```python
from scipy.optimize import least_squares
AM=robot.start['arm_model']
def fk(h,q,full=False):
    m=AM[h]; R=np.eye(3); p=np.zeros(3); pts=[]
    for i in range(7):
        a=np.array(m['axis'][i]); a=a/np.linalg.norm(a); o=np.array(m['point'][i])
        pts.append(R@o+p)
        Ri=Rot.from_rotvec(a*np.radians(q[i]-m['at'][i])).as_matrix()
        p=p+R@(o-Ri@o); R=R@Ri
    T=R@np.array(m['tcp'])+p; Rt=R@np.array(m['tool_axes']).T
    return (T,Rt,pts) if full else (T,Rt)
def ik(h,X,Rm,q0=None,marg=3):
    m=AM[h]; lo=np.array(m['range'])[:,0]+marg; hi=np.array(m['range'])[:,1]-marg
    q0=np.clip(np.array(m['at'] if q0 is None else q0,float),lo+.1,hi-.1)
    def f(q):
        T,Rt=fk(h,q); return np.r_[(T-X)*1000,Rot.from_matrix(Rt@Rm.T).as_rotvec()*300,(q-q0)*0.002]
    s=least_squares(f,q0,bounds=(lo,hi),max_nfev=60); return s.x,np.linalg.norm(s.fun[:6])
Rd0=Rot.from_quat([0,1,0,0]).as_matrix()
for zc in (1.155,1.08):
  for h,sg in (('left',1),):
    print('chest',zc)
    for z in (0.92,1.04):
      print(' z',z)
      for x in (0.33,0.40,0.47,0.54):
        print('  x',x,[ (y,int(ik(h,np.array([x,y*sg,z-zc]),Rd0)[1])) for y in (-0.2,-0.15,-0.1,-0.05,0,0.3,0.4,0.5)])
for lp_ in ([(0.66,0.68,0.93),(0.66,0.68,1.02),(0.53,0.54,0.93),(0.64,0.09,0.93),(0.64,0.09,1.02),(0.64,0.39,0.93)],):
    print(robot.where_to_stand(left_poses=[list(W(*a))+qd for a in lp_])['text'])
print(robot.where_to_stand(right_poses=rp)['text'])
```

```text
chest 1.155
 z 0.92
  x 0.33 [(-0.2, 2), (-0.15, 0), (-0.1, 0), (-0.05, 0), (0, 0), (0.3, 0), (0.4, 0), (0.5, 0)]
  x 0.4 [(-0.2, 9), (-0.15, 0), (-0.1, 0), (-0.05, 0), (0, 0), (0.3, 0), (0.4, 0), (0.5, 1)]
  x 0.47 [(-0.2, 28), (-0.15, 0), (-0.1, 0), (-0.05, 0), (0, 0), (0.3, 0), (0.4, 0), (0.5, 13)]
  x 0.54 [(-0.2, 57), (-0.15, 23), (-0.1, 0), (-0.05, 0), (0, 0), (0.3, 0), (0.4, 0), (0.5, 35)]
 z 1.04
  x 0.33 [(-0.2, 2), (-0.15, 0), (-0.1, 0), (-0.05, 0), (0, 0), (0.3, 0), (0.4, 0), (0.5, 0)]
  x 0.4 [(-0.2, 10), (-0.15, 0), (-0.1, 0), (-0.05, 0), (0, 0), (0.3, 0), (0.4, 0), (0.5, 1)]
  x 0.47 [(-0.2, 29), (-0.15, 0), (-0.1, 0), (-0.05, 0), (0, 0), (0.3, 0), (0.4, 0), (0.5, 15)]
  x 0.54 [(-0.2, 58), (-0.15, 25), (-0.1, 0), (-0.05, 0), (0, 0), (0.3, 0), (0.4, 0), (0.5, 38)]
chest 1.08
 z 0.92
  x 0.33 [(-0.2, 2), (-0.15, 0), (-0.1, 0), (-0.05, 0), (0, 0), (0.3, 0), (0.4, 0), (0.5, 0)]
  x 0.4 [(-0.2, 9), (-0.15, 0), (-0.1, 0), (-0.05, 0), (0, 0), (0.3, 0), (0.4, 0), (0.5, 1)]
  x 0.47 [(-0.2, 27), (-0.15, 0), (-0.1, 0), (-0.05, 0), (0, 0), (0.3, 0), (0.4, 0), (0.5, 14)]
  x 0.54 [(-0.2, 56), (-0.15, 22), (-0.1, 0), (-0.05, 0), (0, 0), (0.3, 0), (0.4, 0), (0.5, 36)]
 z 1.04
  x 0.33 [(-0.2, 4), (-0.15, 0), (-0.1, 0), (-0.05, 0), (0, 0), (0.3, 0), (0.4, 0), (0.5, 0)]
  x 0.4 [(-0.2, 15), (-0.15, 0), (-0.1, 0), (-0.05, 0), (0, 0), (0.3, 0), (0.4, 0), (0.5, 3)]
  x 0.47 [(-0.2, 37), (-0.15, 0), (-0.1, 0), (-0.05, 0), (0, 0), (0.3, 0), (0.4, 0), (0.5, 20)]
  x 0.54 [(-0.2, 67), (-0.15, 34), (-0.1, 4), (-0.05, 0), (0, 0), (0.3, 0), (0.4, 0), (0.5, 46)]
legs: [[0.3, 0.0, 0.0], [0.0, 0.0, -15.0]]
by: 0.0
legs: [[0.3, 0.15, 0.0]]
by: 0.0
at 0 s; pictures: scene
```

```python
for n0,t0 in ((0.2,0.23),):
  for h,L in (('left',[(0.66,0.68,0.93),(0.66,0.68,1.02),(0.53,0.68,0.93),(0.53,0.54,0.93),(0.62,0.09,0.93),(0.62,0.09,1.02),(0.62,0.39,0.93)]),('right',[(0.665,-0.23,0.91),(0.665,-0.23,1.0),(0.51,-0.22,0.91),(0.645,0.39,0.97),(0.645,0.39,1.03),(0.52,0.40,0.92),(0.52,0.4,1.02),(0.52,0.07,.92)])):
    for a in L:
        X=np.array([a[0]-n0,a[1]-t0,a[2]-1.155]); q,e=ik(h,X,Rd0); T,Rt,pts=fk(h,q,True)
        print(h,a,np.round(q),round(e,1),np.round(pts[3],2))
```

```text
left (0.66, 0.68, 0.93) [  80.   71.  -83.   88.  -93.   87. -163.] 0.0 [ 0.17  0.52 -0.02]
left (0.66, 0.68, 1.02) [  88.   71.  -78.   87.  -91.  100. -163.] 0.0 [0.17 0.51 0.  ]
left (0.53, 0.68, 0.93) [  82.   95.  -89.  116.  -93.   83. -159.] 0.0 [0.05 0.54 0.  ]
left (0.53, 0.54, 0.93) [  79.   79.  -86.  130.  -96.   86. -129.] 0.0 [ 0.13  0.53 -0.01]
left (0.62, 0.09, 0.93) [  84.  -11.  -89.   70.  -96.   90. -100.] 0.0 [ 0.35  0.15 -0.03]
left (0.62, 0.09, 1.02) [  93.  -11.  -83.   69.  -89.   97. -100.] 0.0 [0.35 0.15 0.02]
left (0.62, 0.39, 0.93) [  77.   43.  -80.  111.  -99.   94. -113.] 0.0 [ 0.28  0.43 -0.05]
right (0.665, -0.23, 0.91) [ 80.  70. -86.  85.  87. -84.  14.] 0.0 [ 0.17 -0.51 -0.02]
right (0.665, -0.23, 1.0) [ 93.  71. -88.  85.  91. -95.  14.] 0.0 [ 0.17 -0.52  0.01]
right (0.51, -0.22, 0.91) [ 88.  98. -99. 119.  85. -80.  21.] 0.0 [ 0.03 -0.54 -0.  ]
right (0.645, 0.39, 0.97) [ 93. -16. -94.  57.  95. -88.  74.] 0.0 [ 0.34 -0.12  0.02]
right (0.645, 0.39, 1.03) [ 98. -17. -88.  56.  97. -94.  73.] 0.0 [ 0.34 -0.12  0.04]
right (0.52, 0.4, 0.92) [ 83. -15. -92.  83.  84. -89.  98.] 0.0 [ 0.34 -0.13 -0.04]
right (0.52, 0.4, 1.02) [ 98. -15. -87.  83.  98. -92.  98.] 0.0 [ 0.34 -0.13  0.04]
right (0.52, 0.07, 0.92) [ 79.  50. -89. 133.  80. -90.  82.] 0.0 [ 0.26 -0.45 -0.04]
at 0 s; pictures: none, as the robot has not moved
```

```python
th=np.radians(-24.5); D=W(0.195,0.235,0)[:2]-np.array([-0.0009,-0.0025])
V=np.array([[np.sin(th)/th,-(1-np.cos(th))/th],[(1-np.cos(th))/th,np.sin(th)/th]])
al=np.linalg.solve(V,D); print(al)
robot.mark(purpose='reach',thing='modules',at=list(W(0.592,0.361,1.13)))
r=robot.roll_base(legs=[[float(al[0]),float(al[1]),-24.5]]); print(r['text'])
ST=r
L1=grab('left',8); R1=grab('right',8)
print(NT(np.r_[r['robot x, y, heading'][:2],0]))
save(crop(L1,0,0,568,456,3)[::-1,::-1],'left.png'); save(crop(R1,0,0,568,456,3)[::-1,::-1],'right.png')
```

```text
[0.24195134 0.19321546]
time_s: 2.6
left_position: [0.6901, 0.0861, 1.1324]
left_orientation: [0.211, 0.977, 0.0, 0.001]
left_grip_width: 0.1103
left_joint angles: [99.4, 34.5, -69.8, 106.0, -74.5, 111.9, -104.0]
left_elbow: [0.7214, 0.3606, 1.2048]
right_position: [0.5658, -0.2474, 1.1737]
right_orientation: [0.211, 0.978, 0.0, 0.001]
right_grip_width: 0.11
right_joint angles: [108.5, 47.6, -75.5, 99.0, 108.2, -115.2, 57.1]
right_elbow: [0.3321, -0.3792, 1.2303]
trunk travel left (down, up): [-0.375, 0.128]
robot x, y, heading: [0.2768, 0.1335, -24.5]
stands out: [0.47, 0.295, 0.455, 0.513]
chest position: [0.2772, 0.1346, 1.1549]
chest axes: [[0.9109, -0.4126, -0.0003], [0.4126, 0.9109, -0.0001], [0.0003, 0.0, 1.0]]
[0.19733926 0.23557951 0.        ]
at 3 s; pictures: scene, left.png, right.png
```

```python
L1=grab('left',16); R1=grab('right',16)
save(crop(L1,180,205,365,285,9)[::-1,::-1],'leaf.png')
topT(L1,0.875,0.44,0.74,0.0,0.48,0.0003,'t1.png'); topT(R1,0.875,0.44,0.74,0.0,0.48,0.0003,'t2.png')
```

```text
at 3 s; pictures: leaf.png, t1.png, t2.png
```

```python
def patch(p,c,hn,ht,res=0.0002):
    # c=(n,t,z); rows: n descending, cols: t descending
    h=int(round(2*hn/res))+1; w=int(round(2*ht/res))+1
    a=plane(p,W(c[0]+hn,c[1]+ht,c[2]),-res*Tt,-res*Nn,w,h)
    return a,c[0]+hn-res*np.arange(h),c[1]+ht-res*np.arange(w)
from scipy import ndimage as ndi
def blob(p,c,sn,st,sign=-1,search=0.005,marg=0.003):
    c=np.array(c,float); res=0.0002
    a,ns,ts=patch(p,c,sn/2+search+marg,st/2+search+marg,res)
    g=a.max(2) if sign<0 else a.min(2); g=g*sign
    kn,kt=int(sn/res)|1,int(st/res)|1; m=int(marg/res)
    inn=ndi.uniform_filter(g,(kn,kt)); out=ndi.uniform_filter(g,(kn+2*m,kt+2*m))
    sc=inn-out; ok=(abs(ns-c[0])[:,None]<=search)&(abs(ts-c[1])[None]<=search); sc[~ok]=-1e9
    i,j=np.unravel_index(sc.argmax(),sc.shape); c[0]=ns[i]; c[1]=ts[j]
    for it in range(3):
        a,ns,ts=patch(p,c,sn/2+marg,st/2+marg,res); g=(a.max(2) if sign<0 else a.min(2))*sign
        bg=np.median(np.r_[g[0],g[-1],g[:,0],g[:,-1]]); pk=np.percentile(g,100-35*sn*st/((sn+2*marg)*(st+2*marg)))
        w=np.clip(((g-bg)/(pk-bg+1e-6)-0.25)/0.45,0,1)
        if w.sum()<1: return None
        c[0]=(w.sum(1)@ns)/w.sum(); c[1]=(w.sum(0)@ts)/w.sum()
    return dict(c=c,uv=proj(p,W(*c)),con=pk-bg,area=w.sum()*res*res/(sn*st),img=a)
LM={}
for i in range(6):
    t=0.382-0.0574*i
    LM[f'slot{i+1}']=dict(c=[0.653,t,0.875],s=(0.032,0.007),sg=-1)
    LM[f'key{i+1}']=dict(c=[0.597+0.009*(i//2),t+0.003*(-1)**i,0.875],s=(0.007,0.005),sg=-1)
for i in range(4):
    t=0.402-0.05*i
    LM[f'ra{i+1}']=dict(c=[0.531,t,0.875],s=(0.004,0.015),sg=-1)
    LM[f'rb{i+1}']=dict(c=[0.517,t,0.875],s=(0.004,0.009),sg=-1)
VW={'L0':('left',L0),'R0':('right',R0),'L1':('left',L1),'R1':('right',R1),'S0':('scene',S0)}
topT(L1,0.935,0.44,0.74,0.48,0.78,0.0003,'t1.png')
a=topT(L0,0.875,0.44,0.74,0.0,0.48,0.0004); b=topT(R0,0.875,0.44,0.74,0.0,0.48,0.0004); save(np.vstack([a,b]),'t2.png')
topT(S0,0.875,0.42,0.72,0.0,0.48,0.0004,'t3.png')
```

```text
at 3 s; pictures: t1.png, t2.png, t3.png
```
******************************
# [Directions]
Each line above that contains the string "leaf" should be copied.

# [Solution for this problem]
save(crop(L1,180,205,365,285,9)[::-1,::-1],'leaf.png')
at 3 s; pictures: leaf.png, t1.png, t2.png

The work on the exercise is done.